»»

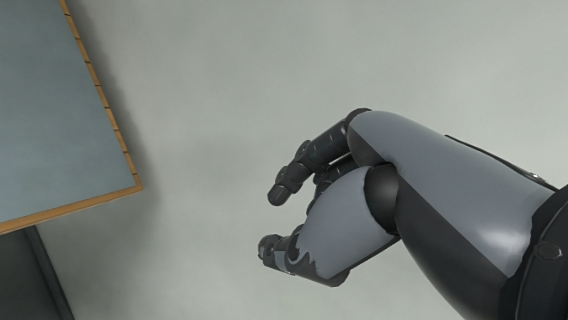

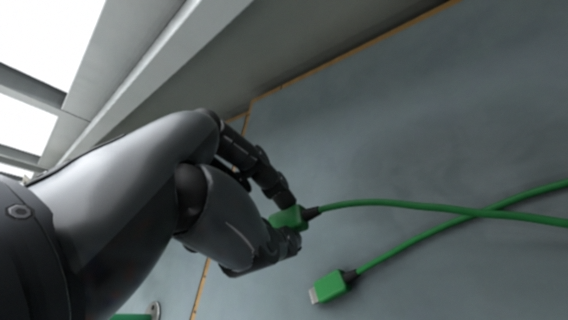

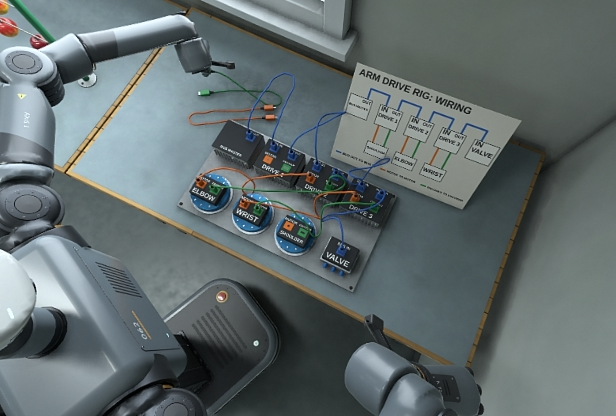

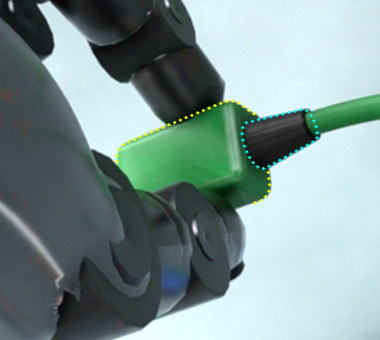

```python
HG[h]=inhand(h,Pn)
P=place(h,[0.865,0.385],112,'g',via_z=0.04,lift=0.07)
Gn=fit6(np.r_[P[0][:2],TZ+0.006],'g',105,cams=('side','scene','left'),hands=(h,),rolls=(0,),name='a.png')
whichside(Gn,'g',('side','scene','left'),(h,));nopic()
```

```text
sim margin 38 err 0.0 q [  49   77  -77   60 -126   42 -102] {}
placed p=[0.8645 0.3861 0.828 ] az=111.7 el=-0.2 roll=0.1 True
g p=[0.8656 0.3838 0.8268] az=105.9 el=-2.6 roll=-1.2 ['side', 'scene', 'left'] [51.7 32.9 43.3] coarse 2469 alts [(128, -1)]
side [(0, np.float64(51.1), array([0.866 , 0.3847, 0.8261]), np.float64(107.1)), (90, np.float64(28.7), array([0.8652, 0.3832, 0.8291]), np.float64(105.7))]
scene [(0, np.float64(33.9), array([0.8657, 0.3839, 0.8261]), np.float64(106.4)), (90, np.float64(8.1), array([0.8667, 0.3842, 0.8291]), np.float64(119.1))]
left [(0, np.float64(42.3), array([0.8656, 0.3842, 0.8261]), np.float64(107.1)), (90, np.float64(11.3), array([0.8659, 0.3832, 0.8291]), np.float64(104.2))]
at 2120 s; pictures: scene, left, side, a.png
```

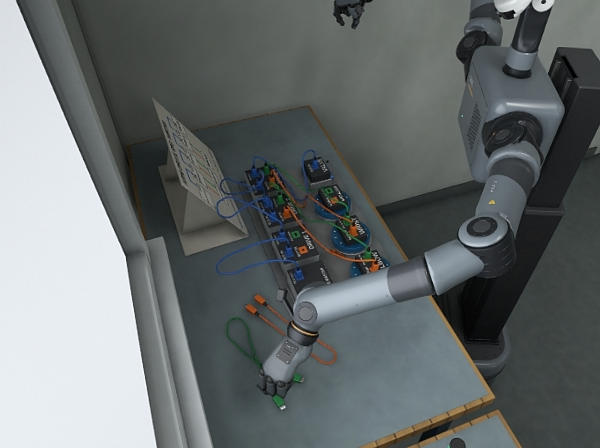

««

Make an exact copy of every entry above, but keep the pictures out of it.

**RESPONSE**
```python
HG[h]=inhand(h,Pn)
P=place(h,[0.865,0.385],112,'g',via_z=0.04,lift=0.07)
Gn=fit6(np.r_[P[0][:2],TZ+0.006],'g',105,cams=('side','scene','left'),hands=(h,),rolls=(0,),name='a.png')
whichside(Gn,'g',('side','scene','left'),(h,));nopic()
```

```text
sim margin 38 err 0.0 q [  49   77  -77   60 -126   42 -102] {}
placed p=[0.8645 0.3861 0.828 ] az=111.7 el=-0.2 roll=0.1 True
g p=[0.8656 0.3838 0.8268] az=105.9 el=-2.6 roll=-1.2 ['side', 'scene', 'left'] [51.7 32.9 43.3] coarse 2469 alts [(128, -1)]
side [(0, np.float64(51.1), array([0.866 , 0.3847, 0.8261]), np.float64(107.1)), (90, np.float64(28.7), array([0.8652, 0.3832, 0.8291]), np.float64(105.7))]
scene [(0, np.float64(33.9), array([0.8657, 0.3839, 0.8261]), np.float64(106.4)), (90, np.float64(8.1), array([0.8667, 0.3842, 0.8291]), np.float64(119.1))]
left [(0, np.float64(42.3), array([0.8656, 0.3842, 0.8261]), np.float64(107.1)), (90, np.float64(11.3), array([0.8659, 0.3832, 0.8291]), np.float64(104.2))]
at 2120 s; pictures: scene, left, side, a.png
```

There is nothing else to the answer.